Dr Trump however thinks the ‘herd immunity’ approach is the way to go and he has been advocating this approach at his rallies. His total failure to help Americans tame their terrible epidemic may be his undoing on November 3. Certainly despite (or perhaps as a result of) his recent brush with Covid-19 he continues to show no regard for the health of those he crowds into his rallies without requiring supporters to social distance or wear masks.

Last week, Fox News anchor Laura Ingraham, in defending Donald Trump’s disparaging of the wearing of face masks, suggested that it was “personal freedoms” that were being undermined by efforts to enforce mask wearing and social distancing and that this was unacceptable in a democracy. This attitude is surely indefensible but on display in many demonstrations opposing Covid restrictions around the world including Australia.

The premiers of NSW and Victoria have, of late, been angered by flagrant examples of public flouting of public health guidelines necessary to minimise the spread of the virus.

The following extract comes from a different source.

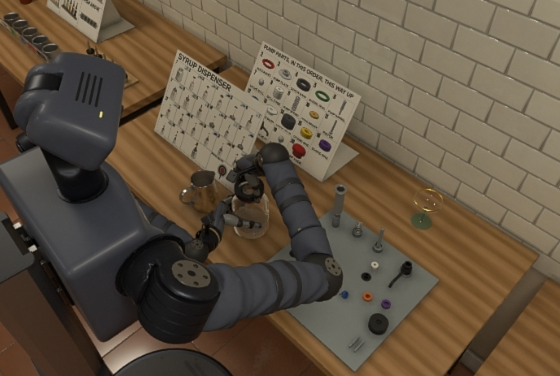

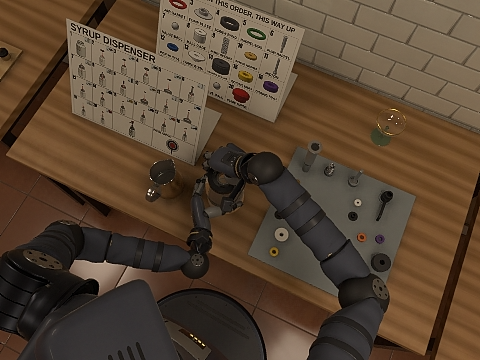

Seldom does the anti-social behaviour of just a few people have the potential for causing enormous harm to thousands in their community as was clearly demonstrated in the breakdown of quarantine security in Melbourne.

Here is the big so important question. As we prepare to ease some restrictions will we, in contradistinction to many communities in other countries, embrace the long-term behaviours that must be normalised to allow us to live as safely and productively as is possible in a Covid-infected world? We need to look closely at the efforts of those in many countries for their track record is dismal.

Most countries have not maintained the required discipline and are paying a heavy price in the form of a second wave of infections often worse than the one initially experienced. We must be different. No country is better placed to keep Covid-19 manageable. Only an understanding and implementation of strategies required to protect each other and a palpable display of solidarity will see us succeed where others have failed.